Genosse Trend wird auf seine alten Tage nochmal zum Sprinter. Einst brachte er in den 1960er Jahren die SPD im Langstreckenlauf ins Bonner Kanzleramt. Jetzt legt er im Wochenturbo zu.
Da gerate ich in Not, ist doch alles Triumphale der Kleinkunst fremd. Was soll man noch Witze machen über jenen, der nur noch im Tragisch-Komischen dilettiert? Es gibt Menschen, die haben zwei linke Hände. Armin Laschet muss drei haben. Jedenfalls stellt er sich so an, immer wenn es um wichtige Fragen geht.
Söder – der große Spielverderber für Laschet
Wenn dann der große Spielverderber aus Bayern von seiner Union einen Wahlkampf fordert, der zeitgleich „sexy und solide“ sein soll, dann denkt es in mir an so was wie robuste Liebesgrüße aus Lederhosen, an Filmchen aus der Wiederholungsschleife der Privatsender. Nur waren sie weder erotisch noch komisch, sie waren spießig und trostlos.
Wenn das gemischte Doppel der Union so weiterwirkt und -würgt, könnte im Duden bald eines neues Verb auftauchen: „södern – alles tun, um eine unsichere Wahl sicher zu verlieren“.
Respekt ist kanzlerabel
Mal ganz unkomisch: Diese „Respekt“-Nummer der SPD finde ich einigermaßen kanzlerabel. Denn politisch analytisch bin ich immer erst im zweiten Schritt auf dem Weg zur Wahlurne, man weiß ja: Du wählst nur mit dem Herzen gut.

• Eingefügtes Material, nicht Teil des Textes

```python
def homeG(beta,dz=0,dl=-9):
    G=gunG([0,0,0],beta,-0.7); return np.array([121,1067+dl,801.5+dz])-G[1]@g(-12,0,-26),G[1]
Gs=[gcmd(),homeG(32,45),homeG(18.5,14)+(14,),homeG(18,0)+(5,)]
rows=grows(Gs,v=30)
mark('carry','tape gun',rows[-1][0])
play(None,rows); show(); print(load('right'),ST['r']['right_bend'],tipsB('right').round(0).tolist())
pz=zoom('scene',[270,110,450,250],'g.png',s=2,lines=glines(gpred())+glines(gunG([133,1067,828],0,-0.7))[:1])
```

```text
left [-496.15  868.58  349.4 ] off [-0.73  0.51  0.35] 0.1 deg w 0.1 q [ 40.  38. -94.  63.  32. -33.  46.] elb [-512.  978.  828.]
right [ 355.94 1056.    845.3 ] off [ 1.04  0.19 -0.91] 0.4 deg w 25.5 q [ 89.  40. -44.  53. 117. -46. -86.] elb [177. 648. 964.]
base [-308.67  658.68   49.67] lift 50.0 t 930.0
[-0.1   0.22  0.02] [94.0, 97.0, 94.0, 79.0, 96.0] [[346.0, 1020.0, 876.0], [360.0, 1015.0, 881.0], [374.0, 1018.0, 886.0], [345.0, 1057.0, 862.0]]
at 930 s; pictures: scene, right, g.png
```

Mir ist egal, ob meine Lieblingspartei verspricht, die Entlastung alleinerziehender Väter mit einem Einkommen von 37.932 Euro betrage bei ihr jährlich 173 Euro mehr als bei den anderen. Notfalls bis gerne zahle ich sogar 180 Euro drauf für das Gefühl, dass es insgesamt vorangeht.
Scholz – kein Hand zum Chichi
Deshalb bleibt dieses Jahr der Wahl-O-Mat kalt. Scholzomat, längst hat sich der Begriff ins Positive gewendet, reicht mir. Kein Hang zum Chichi, hanseatisch, mittlerweile auch preußisch in Potsdam nachsozialisiert, an den richtigen Stellen souverän und engagiert – so könnte man ihn beschreiben. Das reicht dann schon, auch ohne Blick auf die Irrlichternden links und rechts.
Was macht dich eigentlich zum Wiederwähler, zur Immer-wieder-Wählerin? Bei mir sind es kleine Erinnerungen. Erfurt, Herbst 1986. Wir stehen mit einer aufgekratzten Besuchergruppe (West) vor dem heruntergekommenen und verrammelten Kaisersaal. Hier fand 1891 der große SPD-Parteitag statt, im Jahr nach Ende der Sozialistengesetze.
100 Jahre SPD wählen
Der Stadtbilderklärer, ein alter Mann (das Wort Fremden„führer“ mied man) erklärt nicht ganz vorschriftsfeierlich, die SED wolle diesen Ort zum Jubiläum ihrer dürftigen Geschichte einverleiben. Ich werfe einen wahrscheinlich wütenden, mit Sicherheit melancholischen Blick durch die nahezu blinden Scheiben.
Da tritt der Erklärer dicht neben mich, schaut erst nach links, nach rechts und sagt dann traurig leise: „Zu dem Haufen habe ich früher ja auch gehört.“ Allein für diesen Mann müsste ich hundert Jahre SPD wählen.